At this time of year I am usually in frog mode. Now that might sound distinctly odd to some but there is nothing more thrilling than the triumphant return of Majorcan amphibians to our valley in Spring.
In the autumn our fickle frogs set off on long vacations, no doubt to sunnier climes, and with a heavy heart I accept that the discordant choir beneath my office window will cease for nigh on six months. Majorcan frogs, rather like the indigenous human population, like to be heard and emit a loud but melodious quack that resonates throughout the dark hills at dusk. In truth at night their raucous singing can be so loud that it’s almost impossible to hear the rasping of the cicadas or the ghostly single note cry of the scops owl.
A few years ago my German neighbour, normally a cheery and rational soul who pops by the valley when the urge takes him, told me that he was considering shooting the growing colony of frogs in my pond. He stormed across the courtyard early one morning, his eyes popping and weighed down with tiredness, and announced that he could no longer tolerate the incessant croaking of the frogs while he tried in vain to sleep. He took out an imaginary gun and aimed it at my small and smiling iridescent friends.
It astounded me that their dulcet tones had failed to soothe him into a deep slumber but then I have expat friends here that are driven to distraction by their neighbours’ cockerels, donkeys and dogs.
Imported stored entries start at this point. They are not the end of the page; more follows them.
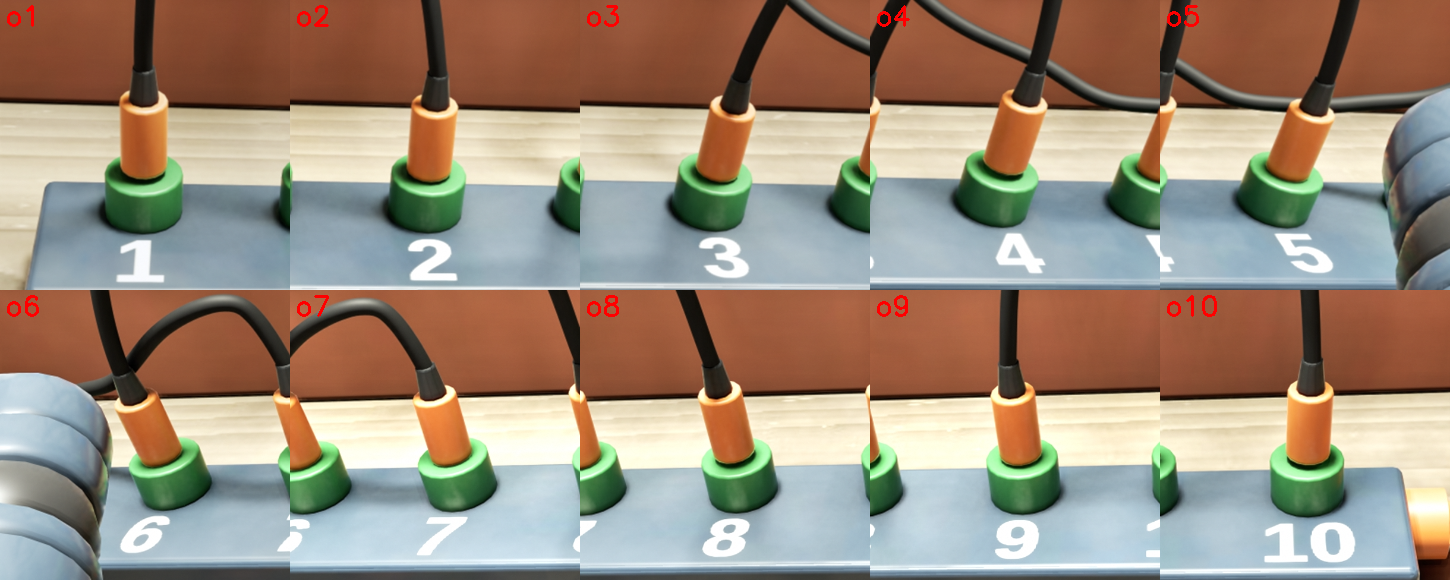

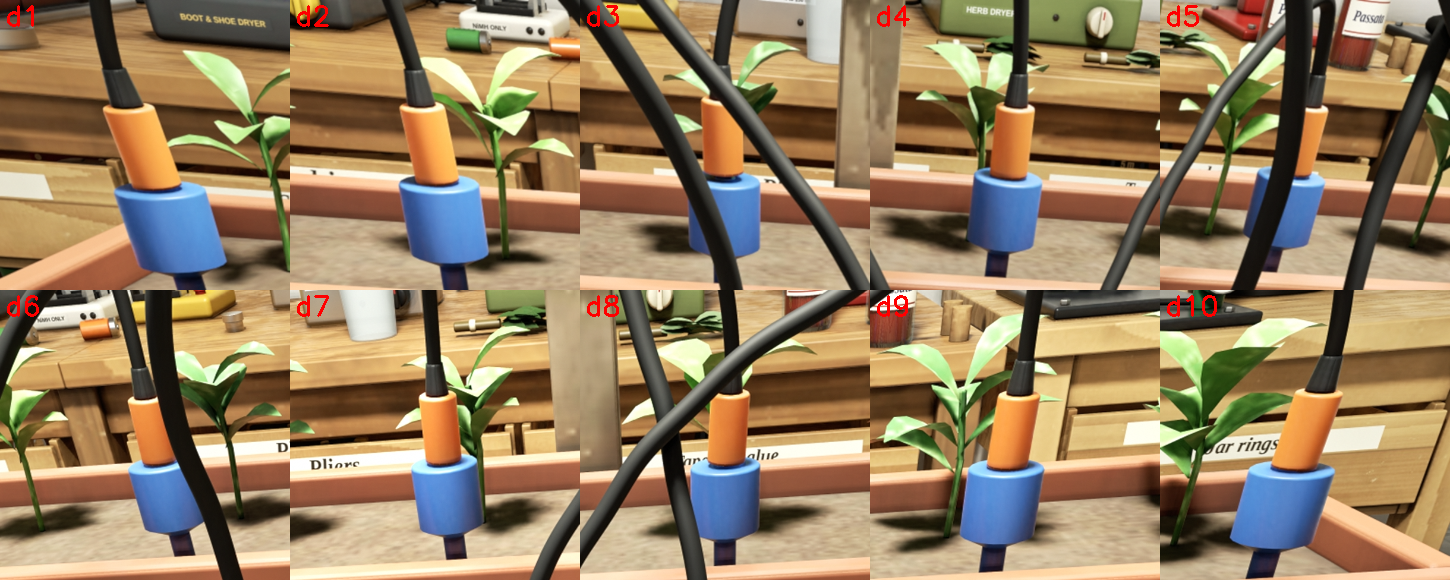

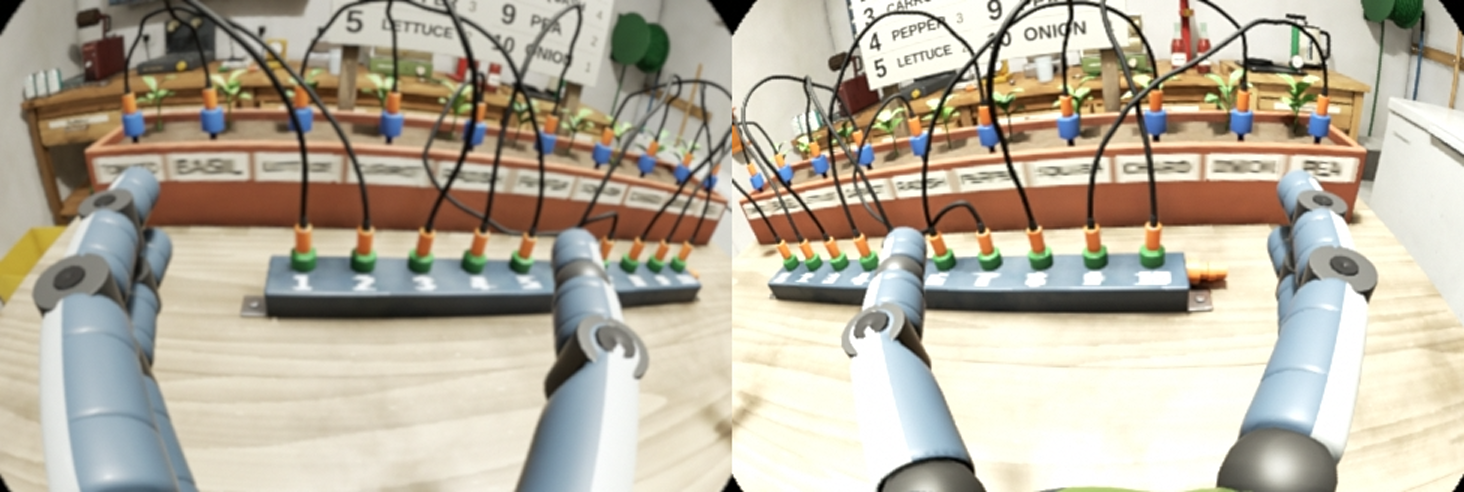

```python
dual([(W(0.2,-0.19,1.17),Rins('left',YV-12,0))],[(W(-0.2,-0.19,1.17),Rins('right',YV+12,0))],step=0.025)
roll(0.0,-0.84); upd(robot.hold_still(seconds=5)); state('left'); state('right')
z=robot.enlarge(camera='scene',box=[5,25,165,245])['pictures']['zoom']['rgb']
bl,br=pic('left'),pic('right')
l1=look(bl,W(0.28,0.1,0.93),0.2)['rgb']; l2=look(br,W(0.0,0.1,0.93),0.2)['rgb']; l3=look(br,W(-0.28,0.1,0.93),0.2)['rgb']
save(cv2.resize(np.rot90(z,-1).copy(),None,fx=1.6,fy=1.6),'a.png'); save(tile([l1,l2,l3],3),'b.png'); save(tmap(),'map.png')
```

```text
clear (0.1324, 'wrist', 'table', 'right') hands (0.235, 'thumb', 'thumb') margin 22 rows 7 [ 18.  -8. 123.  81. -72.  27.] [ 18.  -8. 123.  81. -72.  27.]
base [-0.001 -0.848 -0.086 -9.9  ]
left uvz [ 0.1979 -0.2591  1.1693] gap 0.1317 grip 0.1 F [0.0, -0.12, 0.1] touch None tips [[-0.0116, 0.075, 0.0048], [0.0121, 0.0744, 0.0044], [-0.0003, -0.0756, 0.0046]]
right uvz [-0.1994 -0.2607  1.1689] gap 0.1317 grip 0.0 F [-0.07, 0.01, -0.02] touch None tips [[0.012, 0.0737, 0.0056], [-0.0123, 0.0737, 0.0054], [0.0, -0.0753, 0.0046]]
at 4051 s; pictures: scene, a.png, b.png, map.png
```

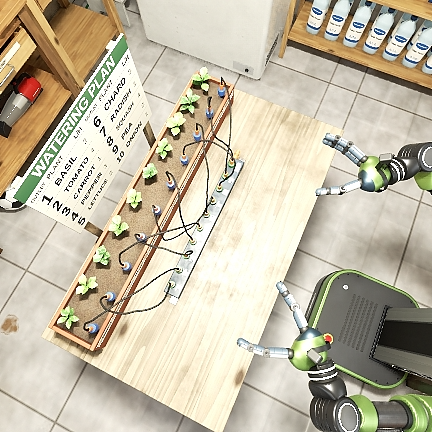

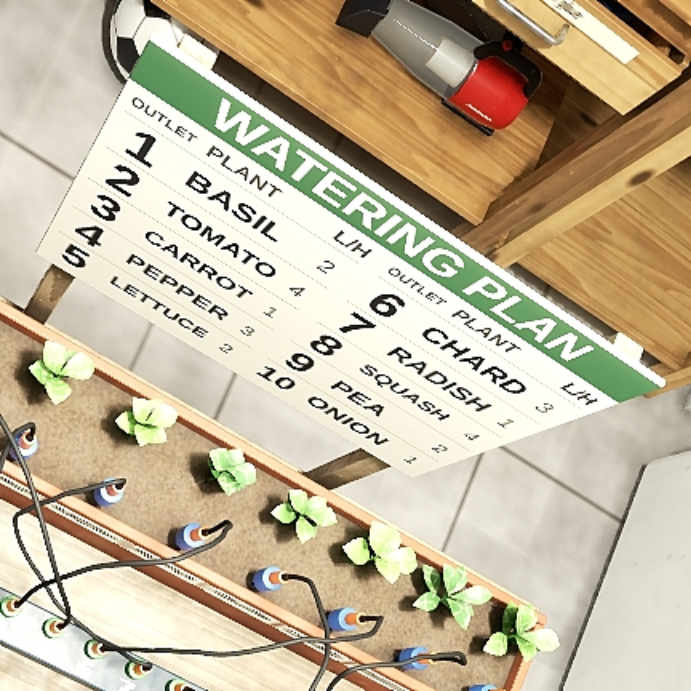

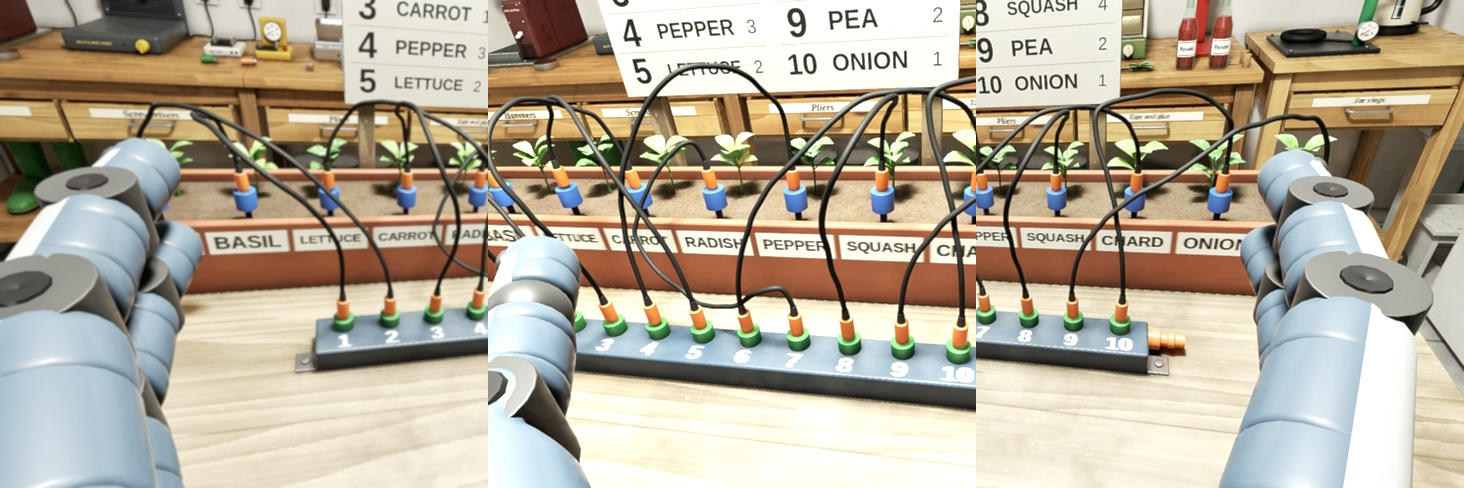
We have so many creatures lurking in the long grasses on our terrain that I have become immune to their sound. Carlos, our cockerel, is usually trumpeting by four o’clock in the morning and the local dogs begin baying by dawn but I usually sleep through it all. By contrast the roar of an engine, rasp of a motorbike or human cry are far more likely to jolt me into consciousness.
But let me return to the sober issue of my frogs. In December it was decided that the pond needed an overhaul. It had become a wild aqua jungle of reeds and moss under which lurked two viperine snakes that had decimated our community of goldfish. We drained out the water, carried the disgruntled serpents to another location and cleared away the towering reeds. Having restored order and settled in a new array of pond plants and lilies we waited patiently for the Spring when our beloved frogs would return.
March came and went without a quack or a splash but just as I was beginning to despair, pathetically begging my local nursery owner to find me some ranitas or huevos de rana frogspawn our first frog appeared. He’s an extremely vocal, chirpy chap and in the last week appears to have been communicating vocally with a few nearby chums. It’s a far cry from the teeming population we attracted before but I shall be patient and wait. If the lyrics of the song are to be believed, ‘a frog he would a-wooing go’ and so I’m hopeful that a big-eyed and glistening señora will hop by sooner or later to keep him company.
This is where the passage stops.